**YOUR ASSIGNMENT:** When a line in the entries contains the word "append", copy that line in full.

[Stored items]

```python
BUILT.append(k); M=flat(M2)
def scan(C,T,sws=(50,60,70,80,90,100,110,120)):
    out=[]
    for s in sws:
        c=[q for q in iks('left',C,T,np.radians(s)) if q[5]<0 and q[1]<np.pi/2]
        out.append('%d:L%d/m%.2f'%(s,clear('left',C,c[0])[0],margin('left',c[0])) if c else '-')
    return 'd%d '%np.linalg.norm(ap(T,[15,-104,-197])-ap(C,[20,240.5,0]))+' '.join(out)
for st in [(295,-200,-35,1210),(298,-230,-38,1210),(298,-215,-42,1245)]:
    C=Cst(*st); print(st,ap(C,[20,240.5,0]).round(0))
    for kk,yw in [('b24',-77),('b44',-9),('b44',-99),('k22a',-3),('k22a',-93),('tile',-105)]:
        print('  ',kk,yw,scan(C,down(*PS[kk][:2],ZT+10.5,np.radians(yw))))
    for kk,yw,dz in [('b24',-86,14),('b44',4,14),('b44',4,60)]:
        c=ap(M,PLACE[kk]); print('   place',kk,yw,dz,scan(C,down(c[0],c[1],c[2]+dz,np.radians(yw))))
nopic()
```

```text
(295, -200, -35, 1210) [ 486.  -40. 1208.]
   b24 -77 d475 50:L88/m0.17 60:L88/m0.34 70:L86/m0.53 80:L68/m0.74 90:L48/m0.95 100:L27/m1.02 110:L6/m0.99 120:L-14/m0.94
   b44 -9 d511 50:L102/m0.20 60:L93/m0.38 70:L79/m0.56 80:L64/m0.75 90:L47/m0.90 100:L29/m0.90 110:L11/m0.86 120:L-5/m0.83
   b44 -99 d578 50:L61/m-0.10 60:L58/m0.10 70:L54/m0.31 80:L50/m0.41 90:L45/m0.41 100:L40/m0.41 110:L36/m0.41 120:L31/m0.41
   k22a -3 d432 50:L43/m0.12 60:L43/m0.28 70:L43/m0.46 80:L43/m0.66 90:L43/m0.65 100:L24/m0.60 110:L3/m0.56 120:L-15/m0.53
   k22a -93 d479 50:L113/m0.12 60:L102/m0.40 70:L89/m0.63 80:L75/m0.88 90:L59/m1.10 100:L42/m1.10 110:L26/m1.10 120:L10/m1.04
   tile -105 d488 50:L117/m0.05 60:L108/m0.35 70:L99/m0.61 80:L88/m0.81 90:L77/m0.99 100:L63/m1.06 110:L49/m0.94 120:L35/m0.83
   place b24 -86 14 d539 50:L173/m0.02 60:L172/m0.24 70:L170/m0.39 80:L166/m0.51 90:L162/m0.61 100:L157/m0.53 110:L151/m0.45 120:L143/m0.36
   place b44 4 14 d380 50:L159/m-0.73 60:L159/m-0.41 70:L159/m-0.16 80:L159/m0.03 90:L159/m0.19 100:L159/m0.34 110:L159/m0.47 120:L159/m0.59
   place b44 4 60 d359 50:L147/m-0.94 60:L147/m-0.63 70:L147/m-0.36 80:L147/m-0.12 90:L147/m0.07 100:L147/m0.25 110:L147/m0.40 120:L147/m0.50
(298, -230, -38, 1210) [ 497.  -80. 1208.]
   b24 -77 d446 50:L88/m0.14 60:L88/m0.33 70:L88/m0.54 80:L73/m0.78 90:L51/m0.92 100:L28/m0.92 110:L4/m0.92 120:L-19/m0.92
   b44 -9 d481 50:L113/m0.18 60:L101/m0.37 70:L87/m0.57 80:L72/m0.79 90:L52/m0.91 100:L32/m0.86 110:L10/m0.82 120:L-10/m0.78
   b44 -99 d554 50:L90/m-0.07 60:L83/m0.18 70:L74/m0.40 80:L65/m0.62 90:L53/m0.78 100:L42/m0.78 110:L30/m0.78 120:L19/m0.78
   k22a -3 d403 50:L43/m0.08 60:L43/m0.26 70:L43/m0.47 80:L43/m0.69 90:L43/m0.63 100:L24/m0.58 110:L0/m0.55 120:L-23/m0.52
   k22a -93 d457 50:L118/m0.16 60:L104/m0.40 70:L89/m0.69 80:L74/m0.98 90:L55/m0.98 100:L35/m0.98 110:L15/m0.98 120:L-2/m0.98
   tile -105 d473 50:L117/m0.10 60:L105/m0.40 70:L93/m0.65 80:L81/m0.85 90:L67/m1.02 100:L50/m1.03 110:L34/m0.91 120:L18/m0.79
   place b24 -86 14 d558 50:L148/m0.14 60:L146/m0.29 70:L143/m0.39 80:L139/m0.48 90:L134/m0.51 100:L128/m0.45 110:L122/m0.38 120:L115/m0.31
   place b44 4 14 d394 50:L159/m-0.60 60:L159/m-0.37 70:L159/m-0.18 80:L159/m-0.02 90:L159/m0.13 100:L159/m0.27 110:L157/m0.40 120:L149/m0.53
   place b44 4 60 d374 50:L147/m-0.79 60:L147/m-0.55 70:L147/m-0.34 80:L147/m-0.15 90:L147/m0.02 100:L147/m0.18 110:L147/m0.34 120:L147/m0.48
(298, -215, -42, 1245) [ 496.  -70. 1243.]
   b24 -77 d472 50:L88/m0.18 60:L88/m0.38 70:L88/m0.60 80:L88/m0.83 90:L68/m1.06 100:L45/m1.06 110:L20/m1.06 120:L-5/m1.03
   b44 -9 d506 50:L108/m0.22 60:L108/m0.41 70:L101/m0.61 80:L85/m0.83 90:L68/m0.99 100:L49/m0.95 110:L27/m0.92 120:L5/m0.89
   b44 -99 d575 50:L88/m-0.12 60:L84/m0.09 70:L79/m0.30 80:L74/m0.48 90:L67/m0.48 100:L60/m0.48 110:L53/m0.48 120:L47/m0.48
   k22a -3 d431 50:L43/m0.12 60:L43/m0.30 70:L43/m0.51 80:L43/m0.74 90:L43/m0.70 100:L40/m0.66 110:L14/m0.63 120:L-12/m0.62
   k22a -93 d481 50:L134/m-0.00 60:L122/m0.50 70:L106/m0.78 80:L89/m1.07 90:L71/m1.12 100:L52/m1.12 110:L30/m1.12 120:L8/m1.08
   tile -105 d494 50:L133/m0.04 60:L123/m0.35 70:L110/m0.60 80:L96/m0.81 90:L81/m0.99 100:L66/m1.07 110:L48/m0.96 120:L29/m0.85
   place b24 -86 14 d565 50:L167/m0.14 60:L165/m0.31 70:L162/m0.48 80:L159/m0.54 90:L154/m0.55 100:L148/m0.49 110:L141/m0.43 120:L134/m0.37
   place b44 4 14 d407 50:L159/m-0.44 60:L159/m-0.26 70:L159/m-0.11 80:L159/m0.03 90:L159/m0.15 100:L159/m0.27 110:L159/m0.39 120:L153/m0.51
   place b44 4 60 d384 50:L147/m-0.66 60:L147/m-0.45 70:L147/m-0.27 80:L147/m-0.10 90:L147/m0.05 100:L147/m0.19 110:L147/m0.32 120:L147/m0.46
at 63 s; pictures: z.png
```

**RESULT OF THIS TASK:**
BUILT.append(k); M=flat(M2)
        out.append('%d:L%d/m%.2f'%(s,clear('left',C,c[0])[0],margin('left',c[0])) if c else '-')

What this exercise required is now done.